Клаузевиц, наставляя будущих завоевателей, утверждает, что «война не начинается, – или, во всяком случае, не следует, действуя разумно, начинать ее, – пока не будет установлено», к чему она приведет и какие цели следует ставить непосредственно во время боевых действий.
Немецкий генерал – теоретик, но не философ. Ему далеко до его соотечественника Фридриха Ницше, сочинившего книгу «Так говорил Заратустра» ( главный ее персонаж – персидский пророк ). Это произведение всё ещё популярно, однако рассуждения Ницше о войне вплетены во все его книги. «Мы должны скрепя сердце выставить жестоко звучащую истину, что рабство принадлежит к сущности культуры: разумеется, это – истина, не оставляющая никакого сомнения относительно абсолютной ценности существования личности. Как произошел раб, слепой крот культуры? Греки проговорились об этом в своем правовом инстинкте, который в здравой полноте их цивилизованности и гуманности не переставал возвещать из медных уст следующие слова: «Победителю принадлежит побежденный с женой, детьми, всем имуществом. Сила дает первое право, и нет права, которое в своей основе не являлось бы присвоением, узурпацией, насилием».
Рассуждая о «страхе войны», Ницше утверждает, что «война для государства – такая же необходимость, как раб для общества». Она «победителя оглупляет, а побежденного – озлобляет», а для культуры война – «состояние сна или зимней спячки, человек выходит из нее более сильным и для хороших дел, и для плохих». Ницше поучает: «Любите мир как средство к новым войнам. И притом короткий мир – больше, чем долгий. Вы говорите, что правое дело освящает даже войну? Я говорю вам: добрая война освящает всякую цель. Война и мужество совершили больше великих дел, чем любовь к ближнему. Не ваша жалость, а ваша храбрость спасала доселе несчастных. Итак, живите жизнью повиновения и войны! Что толку в долгой жизни».
Ницше объявляет европейскую мораль «азиатским изобретением» и утверждает, что «эксплуатация не является принадлежностью испорченного или несовершенного и примитивного общества: она входит в сущность всего живого как основная органическая функция, она есть следствие подлинной воли к власти, которая именно и есть воля жизни». Он убежден, что «сама жизнь по существу своему есть присваивание, нанесение вреда, подавление чуждого и более слабого, угнетение, суровость, насильственное навязывание собственных форм, аннексия и, по меньшей мере, эксплуатация».

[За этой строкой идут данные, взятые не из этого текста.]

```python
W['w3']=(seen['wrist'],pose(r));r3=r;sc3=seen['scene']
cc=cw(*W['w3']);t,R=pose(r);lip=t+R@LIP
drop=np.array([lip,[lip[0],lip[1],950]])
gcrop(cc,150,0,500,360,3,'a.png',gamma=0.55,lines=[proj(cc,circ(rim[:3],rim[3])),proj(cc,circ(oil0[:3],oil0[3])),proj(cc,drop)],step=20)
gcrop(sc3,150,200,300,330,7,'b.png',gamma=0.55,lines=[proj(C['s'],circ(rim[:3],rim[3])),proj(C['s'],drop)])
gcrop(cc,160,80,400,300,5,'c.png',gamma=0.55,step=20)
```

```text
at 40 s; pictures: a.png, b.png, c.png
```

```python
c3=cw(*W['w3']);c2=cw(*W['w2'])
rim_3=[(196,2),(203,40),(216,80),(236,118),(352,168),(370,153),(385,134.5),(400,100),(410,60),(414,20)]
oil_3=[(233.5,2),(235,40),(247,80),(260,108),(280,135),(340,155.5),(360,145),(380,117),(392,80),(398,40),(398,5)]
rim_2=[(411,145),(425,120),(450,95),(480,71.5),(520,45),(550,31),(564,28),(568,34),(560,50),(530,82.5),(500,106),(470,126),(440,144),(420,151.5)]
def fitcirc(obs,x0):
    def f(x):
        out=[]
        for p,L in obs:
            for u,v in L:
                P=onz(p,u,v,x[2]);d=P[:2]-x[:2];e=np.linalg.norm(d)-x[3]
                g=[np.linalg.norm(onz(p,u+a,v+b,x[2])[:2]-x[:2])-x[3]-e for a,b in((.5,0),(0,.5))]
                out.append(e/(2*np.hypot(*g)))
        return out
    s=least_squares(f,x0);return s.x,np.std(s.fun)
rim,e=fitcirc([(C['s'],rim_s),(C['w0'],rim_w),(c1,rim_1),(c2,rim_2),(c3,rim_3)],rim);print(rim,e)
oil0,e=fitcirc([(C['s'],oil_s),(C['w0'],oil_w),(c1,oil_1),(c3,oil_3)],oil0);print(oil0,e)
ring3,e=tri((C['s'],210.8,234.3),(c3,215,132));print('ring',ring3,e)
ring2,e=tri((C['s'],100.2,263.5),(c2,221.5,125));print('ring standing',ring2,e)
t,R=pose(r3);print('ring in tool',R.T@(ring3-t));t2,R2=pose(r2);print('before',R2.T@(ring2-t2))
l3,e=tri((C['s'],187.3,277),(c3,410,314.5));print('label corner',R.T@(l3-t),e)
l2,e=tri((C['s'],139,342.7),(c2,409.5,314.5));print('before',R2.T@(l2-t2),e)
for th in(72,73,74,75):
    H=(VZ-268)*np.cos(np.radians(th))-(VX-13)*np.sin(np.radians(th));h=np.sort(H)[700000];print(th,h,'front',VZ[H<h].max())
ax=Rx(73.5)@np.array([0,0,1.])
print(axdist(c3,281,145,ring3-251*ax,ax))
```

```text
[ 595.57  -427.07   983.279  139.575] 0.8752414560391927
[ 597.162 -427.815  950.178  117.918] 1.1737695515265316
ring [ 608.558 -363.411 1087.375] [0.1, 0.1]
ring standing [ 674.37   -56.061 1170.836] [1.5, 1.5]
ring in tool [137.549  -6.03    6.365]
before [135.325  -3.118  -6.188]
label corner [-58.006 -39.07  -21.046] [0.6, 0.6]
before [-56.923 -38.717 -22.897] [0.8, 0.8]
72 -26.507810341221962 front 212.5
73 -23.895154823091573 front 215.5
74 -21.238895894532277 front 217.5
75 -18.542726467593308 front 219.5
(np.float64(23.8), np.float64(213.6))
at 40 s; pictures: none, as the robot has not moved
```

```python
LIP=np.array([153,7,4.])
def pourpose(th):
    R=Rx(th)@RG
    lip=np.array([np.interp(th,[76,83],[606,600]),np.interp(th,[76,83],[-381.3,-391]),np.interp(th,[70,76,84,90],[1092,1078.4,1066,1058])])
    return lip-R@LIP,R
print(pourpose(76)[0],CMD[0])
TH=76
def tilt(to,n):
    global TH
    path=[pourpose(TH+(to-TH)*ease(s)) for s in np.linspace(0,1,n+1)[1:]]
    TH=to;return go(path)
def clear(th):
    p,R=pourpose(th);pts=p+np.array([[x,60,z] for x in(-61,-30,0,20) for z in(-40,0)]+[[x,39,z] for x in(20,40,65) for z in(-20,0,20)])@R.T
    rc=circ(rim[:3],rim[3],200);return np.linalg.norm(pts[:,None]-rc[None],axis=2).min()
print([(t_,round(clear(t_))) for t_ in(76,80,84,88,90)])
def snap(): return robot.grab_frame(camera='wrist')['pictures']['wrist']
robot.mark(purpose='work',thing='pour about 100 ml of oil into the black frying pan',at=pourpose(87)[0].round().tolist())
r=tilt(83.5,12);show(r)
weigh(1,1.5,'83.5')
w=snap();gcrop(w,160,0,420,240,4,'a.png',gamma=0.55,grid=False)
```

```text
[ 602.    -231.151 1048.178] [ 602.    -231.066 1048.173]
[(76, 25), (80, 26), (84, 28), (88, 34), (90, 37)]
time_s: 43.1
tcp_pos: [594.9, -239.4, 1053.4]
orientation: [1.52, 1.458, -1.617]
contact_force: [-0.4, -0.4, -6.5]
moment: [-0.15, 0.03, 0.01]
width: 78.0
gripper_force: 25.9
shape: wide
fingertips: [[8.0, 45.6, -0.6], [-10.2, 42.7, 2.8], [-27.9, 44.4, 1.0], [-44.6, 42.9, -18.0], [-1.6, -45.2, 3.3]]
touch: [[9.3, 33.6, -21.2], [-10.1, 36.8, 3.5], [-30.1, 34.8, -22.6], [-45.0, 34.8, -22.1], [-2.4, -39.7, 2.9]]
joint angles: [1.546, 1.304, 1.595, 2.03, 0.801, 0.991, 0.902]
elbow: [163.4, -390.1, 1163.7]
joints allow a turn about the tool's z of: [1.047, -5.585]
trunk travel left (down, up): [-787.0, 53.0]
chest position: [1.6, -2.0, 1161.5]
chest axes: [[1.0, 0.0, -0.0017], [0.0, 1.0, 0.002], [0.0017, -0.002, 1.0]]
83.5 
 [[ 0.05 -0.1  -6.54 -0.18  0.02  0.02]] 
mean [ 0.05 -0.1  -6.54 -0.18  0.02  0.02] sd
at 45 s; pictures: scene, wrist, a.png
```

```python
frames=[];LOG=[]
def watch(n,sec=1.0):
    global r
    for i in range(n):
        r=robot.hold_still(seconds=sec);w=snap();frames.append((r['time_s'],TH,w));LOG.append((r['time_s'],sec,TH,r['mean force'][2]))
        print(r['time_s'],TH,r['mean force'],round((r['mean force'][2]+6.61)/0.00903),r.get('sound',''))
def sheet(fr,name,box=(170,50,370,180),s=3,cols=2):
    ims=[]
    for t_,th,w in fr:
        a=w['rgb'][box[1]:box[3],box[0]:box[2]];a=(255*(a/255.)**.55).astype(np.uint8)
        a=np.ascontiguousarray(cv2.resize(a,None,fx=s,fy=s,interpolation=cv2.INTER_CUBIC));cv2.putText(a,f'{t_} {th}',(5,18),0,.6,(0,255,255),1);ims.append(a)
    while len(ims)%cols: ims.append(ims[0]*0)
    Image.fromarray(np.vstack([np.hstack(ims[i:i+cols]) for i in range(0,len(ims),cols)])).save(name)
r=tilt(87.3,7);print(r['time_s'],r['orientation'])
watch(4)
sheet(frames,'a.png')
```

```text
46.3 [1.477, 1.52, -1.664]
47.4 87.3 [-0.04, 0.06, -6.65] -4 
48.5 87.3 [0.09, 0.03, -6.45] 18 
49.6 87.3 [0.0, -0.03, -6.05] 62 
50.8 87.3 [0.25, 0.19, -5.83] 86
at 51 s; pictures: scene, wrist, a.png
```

Апологет войны, отвергающий ценность каждой человеческой жизни, в конце концов угодил в психиатрическую клинику, сердобольная мать забрала его, а спустя десять лет он превратился в параличную куклу, лишенную подвижности и осмысления окружающей действительности. Ницше похоронили под стенами старинной церкви в деревне Реккен, где он родился, рядом с его матерью и сестрой. Обустроили современную могилу, окружив ее тремя скульптурами. Меня больше всего поражают два голых каменных Ницше с торчащей бородкой, стыдливо прикрывающих шляпами обнаженные чресла. Оба упираются ногами в миниатюрные постаменты и взирают на своего третьего соседа: в отличие от них, он облачен в пальто и держит шляпу в опущенной левой руке. В общем, жалкое зрелище.
Русский этнограф, антрополог, биолог и путешественник Николай Миклухо-Маклай, живший в одно время с Ницше, не был философом, рассуждал о войне образно: «Если смотреть на жизнь людей, абстрагируясь, она вся состоит из непрерывной гонки добра и зла. Предположим, бегут они по садовой дорожке, стараясь опередить друг друга. И вот на их пути большая цветочная клумба, во всю ширину дорожки. Добро, зная, что цветы – прекрасное и потому ломать их кощунственно, замедлит бег и найдет способ клумбу обойти. Зло, безнравственное по сути, прекрасное не остановит, оно помчится прямиком через клумбу, круша цветы, и добро окажется позади, отстанет. Но только на какое-то время. Первенство зла в беге наперегонки иллюзорно, точнее скоротечно. Будь иначе, жизнь рано или поздно прекратилась бы. Однако она продолжается, всё совершенствуясь, уже многие-многие тысячелетия, и пределы её вряд ли можно предугадать, поскольку побеждает всегда изначально целесообразное, то есть, как свидетельствует вся история человечества, не разрушение, а созидание, любовь, олицетворяемая в прекрасном и лежащая в основе всего живого. Надолго утвердиться вместо добра зло не может потому, что у него нет естественного начала, нет той целесообразности, какой наполнены все законы движения во Вселенной».